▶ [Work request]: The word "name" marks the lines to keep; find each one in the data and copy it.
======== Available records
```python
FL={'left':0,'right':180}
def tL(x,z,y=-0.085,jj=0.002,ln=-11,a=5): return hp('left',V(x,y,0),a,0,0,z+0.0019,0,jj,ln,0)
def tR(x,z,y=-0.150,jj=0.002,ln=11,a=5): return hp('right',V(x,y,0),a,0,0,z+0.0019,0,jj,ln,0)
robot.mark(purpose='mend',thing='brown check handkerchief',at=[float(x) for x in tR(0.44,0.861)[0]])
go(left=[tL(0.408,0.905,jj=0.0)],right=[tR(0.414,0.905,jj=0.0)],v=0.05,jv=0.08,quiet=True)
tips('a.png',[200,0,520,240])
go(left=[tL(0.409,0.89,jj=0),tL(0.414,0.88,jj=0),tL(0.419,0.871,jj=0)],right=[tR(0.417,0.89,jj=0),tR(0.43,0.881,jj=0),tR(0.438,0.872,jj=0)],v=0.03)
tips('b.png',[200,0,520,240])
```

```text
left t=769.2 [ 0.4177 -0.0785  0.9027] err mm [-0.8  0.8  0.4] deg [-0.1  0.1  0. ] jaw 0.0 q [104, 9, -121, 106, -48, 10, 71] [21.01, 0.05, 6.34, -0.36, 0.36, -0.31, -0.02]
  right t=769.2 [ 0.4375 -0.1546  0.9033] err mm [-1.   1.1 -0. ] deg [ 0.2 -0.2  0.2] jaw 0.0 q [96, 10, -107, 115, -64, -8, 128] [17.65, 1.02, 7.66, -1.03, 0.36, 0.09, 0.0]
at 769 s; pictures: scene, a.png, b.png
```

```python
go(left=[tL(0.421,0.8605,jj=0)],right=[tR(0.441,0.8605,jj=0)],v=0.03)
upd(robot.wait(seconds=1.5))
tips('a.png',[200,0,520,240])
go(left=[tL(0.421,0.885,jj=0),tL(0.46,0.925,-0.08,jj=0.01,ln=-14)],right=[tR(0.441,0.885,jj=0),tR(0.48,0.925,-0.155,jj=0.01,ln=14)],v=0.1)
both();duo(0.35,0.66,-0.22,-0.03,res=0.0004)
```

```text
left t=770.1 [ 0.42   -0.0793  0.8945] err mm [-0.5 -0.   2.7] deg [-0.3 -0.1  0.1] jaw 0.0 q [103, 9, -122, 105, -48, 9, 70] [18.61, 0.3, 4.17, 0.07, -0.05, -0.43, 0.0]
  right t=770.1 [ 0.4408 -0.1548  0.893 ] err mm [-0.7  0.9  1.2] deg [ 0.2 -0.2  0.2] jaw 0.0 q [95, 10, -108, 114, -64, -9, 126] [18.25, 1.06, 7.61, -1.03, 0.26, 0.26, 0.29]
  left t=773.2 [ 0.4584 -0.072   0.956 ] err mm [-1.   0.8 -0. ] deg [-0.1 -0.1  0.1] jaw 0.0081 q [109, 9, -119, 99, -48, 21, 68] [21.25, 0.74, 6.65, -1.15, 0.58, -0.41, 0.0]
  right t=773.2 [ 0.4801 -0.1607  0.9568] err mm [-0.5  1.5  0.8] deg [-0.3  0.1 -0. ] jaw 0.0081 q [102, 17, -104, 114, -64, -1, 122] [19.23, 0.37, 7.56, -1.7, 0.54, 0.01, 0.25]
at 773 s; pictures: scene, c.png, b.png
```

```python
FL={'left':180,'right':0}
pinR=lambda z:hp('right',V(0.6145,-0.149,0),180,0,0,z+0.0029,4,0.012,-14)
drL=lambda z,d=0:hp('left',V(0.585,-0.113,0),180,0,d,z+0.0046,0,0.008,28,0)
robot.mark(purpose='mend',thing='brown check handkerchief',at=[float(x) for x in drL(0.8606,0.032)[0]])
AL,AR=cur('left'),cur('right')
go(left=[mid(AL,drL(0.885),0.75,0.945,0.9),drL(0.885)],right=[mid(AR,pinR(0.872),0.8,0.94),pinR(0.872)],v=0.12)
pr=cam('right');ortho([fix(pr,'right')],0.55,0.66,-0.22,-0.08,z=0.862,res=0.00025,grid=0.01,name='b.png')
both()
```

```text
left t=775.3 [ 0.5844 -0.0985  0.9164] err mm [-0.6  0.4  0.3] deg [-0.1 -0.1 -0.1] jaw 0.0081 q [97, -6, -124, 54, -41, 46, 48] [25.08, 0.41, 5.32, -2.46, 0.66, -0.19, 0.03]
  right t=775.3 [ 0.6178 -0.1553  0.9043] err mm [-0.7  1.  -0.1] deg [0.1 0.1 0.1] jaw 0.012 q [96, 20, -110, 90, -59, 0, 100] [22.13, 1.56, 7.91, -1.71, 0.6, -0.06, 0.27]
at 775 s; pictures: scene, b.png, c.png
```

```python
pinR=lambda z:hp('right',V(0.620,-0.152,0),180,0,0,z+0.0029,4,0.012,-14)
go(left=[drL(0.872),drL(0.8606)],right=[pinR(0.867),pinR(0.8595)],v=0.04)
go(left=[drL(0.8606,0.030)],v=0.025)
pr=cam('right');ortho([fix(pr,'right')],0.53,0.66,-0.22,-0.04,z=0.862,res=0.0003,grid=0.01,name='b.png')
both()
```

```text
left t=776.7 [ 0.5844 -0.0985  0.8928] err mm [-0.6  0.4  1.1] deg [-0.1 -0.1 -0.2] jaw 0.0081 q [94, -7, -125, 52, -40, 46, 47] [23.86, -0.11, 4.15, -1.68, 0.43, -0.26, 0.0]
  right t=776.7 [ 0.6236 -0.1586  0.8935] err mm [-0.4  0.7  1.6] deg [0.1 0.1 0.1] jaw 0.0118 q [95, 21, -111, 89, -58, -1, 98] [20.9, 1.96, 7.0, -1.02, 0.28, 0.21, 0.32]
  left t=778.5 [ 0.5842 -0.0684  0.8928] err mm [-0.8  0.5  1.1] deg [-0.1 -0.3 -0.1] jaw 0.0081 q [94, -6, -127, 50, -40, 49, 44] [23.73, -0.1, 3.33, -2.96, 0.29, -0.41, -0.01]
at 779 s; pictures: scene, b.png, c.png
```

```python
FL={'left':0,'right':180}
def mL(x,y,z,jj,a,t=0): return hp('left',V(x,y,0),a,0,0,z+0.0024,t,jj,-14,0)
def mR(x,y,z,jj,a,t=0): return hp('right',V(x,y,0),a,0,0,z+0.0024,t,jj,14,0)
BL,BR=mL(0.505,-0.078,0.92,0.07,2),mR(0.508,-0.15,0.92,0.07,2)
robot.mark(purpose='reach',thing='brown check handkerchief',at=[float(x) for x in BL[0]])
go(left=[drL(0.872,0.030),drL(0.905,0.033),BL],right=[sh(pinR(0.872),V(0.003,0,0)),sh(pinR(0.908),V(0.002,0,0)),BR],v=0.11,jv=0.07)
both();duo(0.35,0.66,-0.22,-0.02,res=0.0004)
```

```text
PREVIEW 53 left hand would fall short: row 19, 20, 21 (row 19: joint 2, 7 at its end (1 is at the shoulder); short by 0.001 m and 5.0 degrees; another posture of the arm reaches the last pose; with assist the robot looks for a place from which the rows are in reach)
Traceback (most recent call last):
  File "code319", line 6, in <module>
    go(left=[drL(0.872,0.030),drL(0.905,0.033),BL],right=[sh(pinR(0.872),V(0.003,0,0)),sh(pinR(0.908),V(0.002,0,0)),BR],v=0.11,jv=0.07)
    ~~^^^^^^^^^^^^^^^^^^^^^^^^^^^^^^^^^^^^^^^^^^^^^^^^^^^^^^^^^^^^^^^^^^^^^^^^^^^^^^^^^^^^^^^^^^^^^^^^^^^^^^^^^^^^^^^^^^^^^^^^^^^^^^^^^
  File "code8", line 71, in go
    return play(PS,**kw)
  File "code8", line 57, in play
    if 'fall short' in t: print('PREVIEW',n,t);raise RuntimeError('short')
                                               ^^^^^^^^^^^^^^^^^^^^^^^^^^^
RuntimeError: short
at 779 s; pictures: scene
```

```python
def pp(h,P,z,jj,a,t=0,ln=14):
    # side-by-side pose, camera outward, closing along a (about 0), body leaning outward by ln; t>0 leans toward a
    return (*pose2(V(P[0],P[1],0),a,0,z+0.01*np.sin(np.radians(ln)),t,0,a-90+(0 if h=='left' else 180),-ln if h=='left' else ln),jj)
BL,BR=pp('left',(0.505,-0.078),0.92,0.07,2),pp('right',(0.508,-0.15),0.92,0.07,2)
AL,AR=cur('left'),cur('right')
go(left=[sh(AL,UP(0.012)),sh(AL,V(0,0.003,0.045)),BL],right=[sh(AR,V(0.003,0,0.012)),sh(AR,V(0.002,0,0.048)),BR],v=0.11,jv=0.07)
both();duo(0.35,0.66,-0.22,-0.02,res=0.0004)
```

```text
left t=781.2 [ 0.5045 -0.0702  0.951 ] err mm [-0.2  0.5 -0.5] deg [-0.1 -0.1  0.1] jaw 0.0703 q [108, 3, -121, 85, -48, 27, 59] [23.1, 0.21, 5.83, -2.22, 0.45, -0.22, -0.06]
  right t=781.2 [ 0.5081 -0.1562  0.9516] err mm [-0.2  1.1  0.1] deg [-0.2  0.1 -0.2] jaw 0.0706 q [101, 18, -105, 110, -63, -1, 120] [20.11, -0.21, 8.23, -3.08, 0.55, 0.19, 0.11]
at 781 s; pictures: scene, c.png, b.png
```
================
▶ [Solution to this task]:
pr=cam('right');ortho([fix(pr,'right')],0.55,0.66,-0.22,-0.08,z=0.862,res=0.00025,grid=0.01,name='b.png')
pr=cam('right');ortho([fix(pr,'right')],0.53,0.66,-0.22,-0.04,z=0.862,res=0.0003,grid=0.01,name='b.png')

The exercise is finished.